Mary revisits her urgent need to leave home at eighteen and her confusion watching a generation with no such plans. As the parent of Gen Z kids, she witnesses independence being carefully delayed by adults who confuse involvement with protection. Driver’s licenses become optional. Jobs become controversial. A story about parental anxiety, over-management, and raising children who still need reminders to clean the bathroom.

Love Hurts

After her second divorce, Mary’s sister-in-law insists she meet someone new. Reluctantly, she agrees. One relationship begins. Another quickly follows. Introductions are made. Conclusions are drawn. A story about love, projection, and why audiences are very confident right up until they are wrong.

Lessons

There was nothing more taboo in Mary’s family than sex.

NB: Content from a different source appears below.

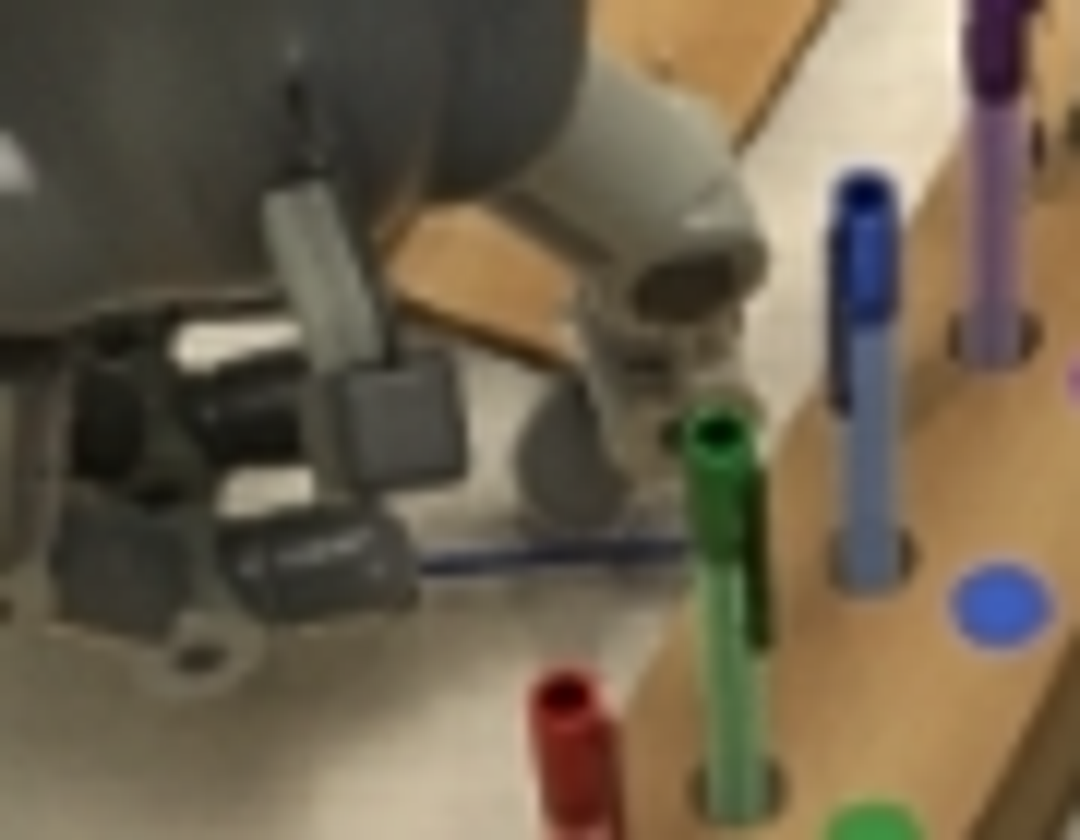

Sex with self. Sex with others. Even implied sex on television qualified as a situation. Pregnancy arrived without explanation. When questions went unanswered, because nothing was ever discussed, Mary turned to the World Book Encyclopedia and a fair amount of unsupervised research. Alone. Years later, her first therapist asked her one direct question and her education finally began.

Envy

Growing up speaking German and attending German school on Saturdays, Mary learned early what it felt like not to fit in. Even her school lunches betrayed her. While classmates enjoyed chemically engineered Wonder Bread, Mary showed up with charcuterie. Lunch meats no one could pronounce on bread shipped from abroad and sliced at home on an actual bread machine. She had no bargaining power with the sandwich. Dessert was the only item that spoke English and knew how to make friends.

Sweat

In her inaugural Moth appearance, Mary confesses to living with anxiety and demonstrates how the body will testify even when the mouth lies. Her sweat does not negotiate. Enter Bill the painter, a man she hires knowing almost nothing about him. No last name. No address. Background check skipped. A story about anxiety, control, and what happens when the nervous system runs the show.